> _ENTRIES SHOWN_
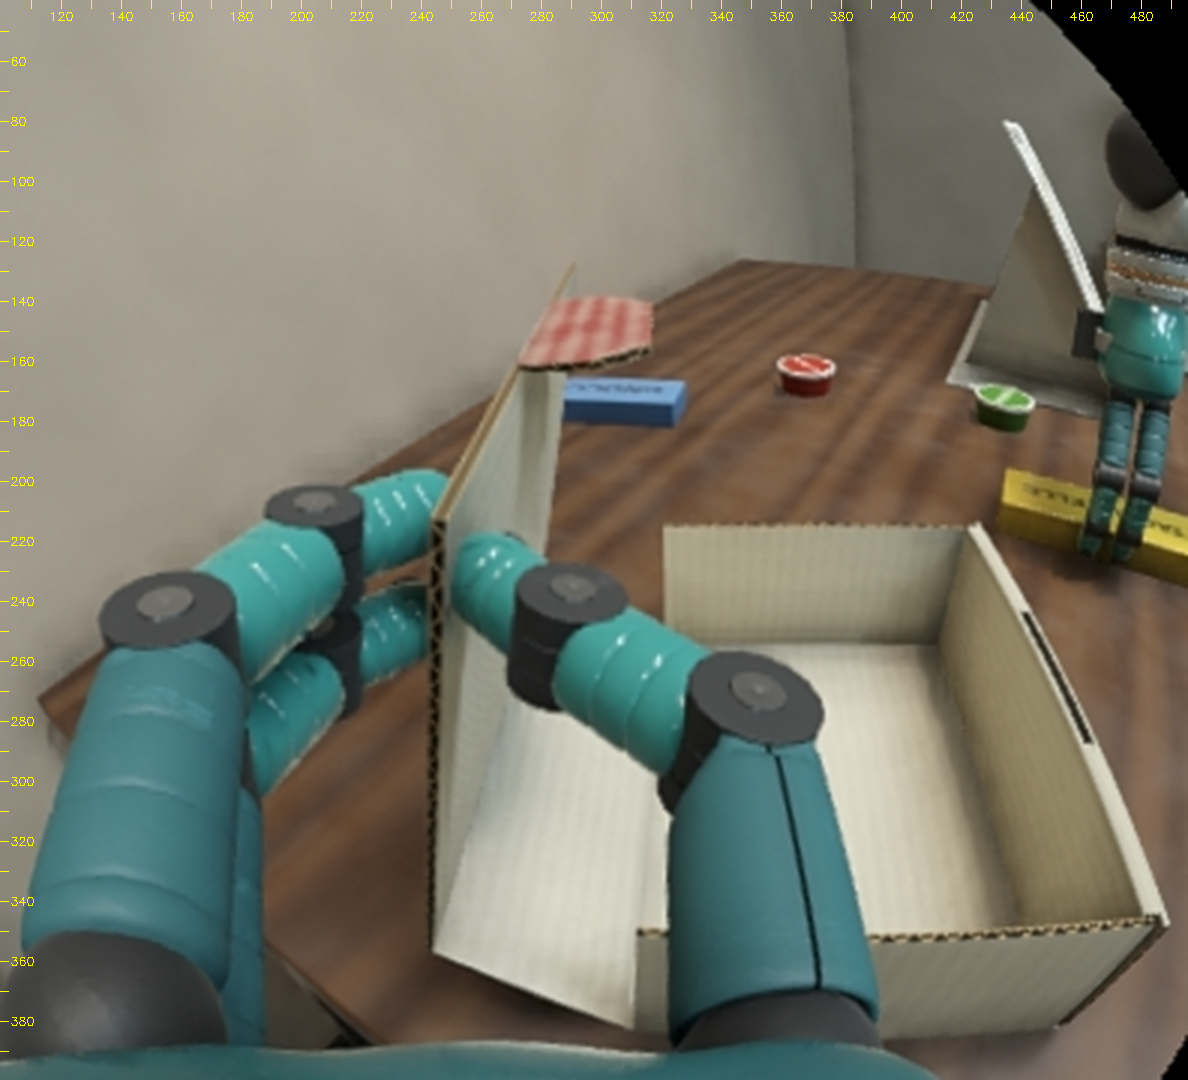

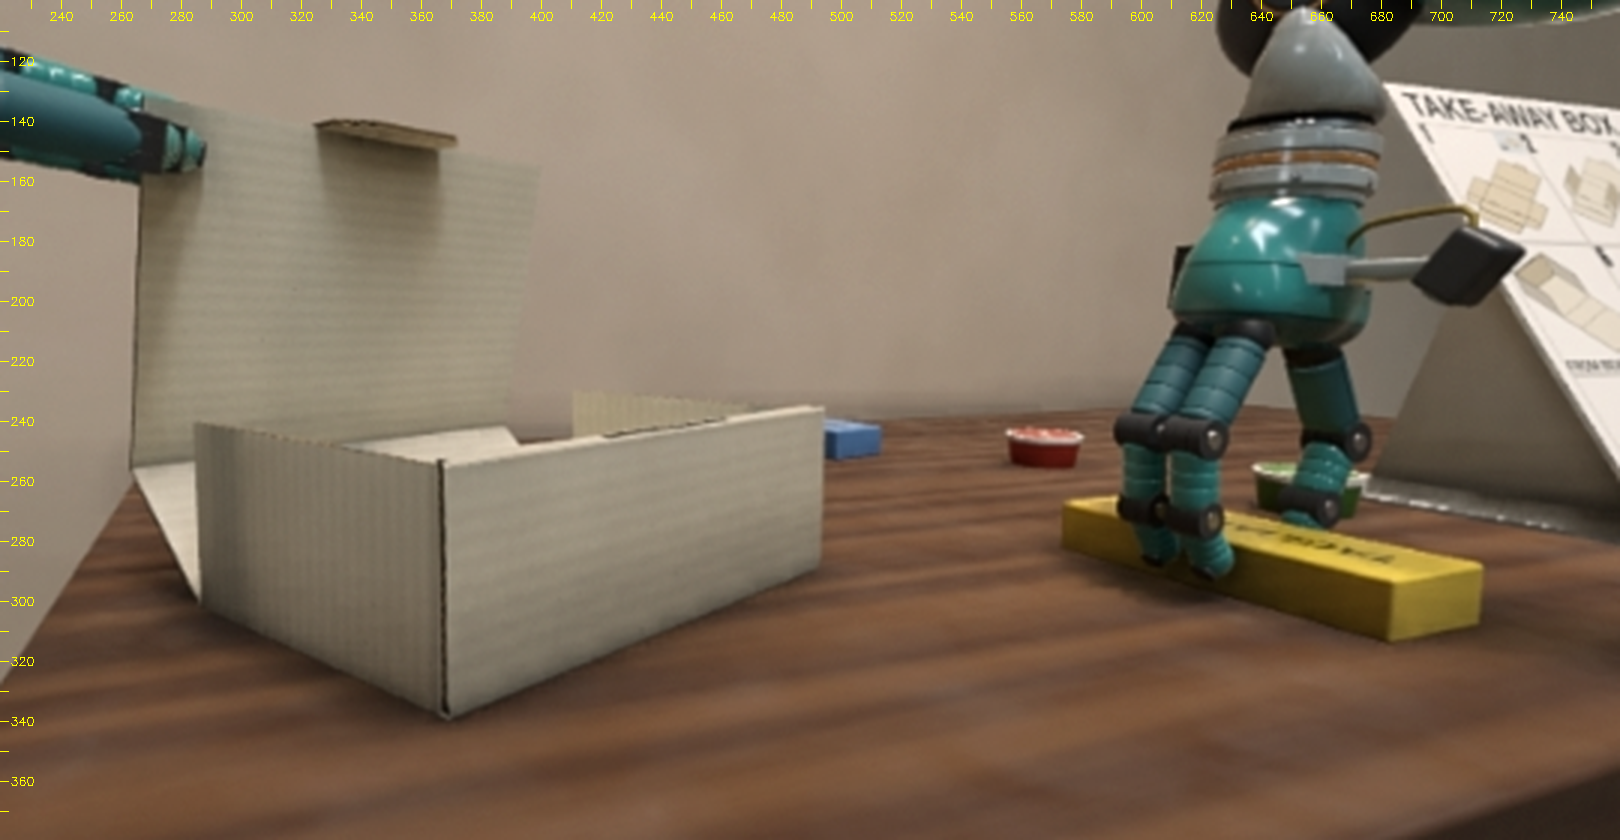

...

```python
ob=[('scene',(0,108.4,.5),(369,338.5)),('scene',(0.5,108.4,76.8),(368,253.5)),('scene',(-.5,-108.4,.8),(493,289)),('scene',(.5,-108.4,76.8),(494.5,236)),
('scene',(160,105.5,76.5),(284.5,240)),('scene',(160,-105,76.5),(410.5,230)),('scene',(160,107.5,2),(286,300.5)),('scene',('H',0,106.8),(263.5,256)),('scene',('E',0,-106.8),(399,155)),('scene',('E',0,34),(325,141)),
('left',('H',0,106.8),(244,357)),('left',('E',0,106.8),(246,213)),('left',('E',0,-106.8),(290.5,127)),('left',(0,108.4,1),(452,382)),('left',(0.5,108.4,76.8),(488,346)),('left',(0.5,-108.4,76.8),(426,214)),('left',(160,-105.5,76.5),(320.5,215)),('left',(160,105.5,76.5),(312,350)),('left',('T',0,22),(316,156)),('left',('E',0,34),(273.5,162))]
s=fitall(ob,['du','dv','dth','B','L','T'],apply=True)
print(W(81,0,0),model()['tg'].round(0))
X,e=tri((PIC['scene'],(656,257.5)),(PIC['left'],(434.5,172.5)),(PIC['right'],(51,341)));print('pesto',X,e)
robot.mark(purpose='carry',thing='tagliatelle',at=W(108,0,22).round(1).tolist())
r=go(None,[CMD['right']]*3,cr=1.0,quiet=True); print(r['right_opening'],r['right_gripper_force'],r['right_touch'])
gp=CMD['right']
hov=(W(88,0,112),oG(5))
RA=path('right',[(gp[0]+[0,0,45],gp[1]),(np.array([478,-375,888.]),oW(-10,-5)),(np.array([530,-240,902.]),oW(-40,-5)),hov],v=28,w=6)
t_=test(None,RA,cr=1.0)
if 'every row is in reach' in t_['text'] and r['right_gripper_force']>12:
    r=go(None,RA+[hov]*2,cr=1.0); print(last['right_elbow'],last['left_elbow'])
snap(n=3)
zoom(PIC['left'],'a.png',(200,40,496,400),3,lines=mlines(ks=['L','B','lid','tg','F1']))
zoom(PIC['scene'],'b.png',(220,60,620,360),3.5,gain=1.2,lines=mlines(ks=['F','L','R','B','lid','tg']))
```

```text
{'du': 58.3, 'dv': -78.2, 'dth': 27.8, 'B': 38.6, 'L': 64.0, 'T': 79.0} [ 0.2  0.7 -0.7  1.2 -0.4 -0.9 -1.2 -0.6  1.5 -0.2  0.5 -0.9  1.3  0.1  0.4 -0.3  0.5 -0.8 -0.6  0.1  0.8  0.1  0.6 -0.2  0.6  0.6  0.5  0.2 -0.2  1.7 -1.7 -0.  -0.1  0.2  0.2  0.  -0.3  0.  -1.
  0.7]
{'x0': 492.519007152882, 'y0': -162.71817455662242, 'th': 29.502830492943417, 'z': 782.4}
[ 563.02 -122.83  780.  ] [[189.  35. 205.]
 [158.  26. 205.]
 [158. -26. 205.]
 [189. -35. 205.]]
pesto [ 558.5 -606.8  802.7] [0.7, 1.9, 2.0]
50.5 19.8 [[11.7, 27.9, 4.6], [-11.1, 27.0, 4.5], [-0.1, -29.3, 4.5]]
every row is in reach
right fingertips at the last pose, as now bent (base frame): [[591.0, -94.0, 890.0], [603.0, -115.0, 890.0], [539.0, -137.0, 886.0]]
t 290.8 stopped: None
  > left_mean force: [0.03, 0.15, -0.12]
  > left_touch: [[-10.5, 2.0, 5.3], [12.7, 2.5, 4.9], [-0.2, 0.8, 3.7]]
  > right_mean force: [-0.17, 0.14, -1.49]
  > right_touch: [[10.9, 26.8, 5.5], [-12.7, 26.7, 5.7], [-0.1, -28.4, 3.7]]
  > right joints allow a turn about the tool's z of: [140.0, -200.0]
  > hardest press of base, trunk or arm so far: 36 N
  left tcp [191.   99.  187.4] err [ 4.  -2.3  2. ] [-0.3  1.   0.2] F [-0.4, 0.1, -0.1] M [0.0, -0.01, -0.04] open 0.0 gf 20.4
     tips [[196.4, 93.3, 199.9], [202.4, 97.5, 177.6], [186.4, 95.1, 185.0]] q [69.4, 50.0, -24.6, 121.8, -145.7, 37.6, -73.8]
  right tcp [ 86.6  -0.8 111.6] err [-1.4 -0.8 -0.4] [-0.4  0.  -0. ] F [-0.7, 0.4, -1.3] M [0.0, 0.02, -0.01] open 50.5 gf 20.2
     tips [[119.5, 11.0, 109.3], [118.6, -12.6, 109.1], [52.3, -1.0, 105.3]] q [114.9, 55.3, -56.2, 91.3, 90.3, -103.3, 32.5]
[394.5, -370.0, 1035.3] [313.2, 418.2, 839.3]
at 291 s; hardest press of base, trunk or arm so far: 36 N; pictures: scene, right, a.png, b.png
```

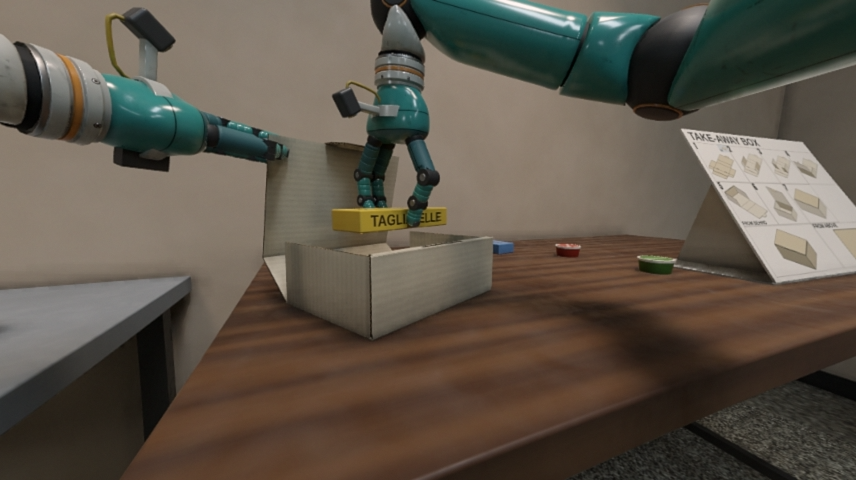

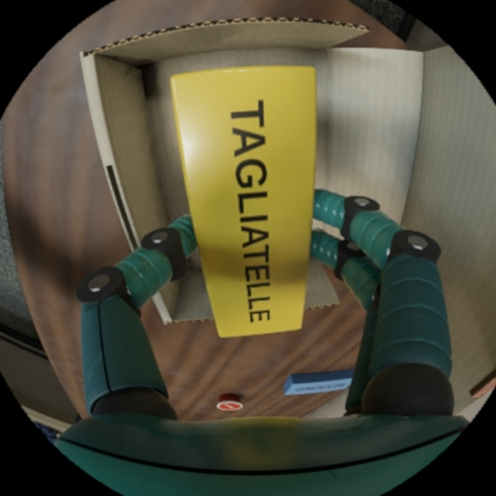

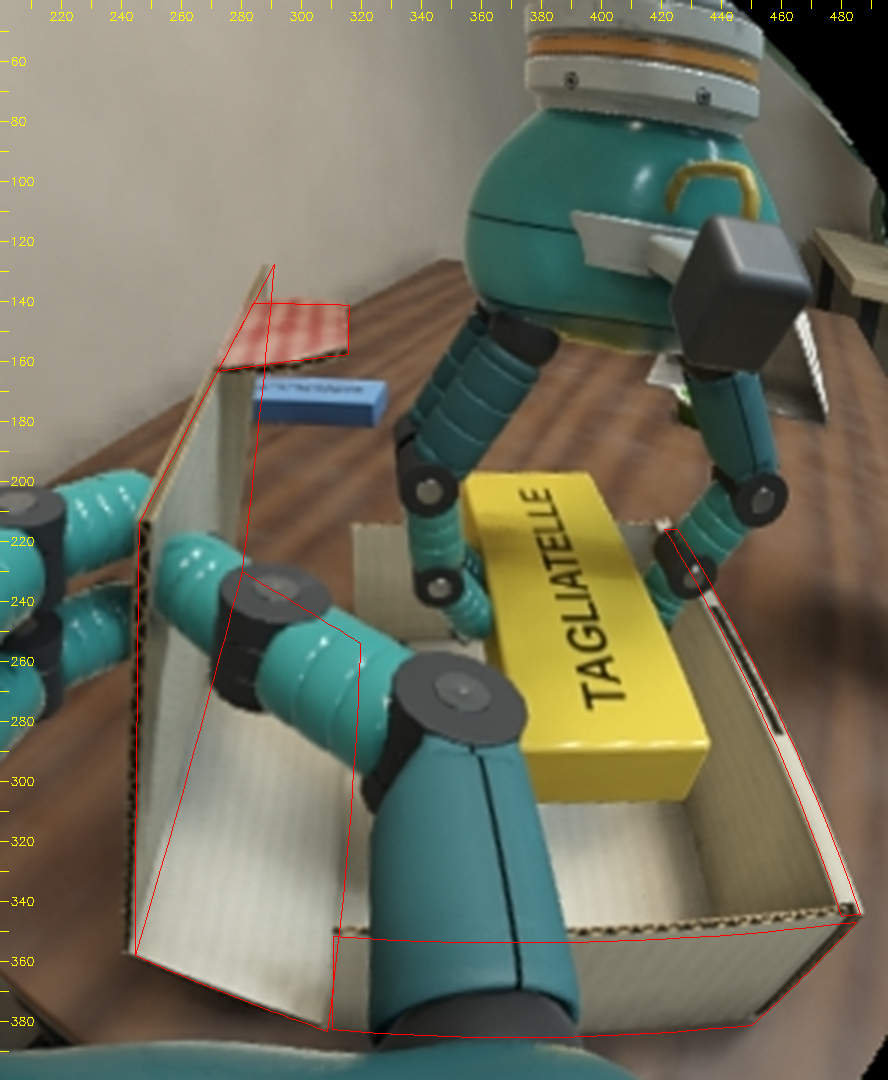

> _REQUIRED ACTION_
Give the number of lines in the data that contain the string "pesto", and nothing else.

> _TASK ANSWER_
2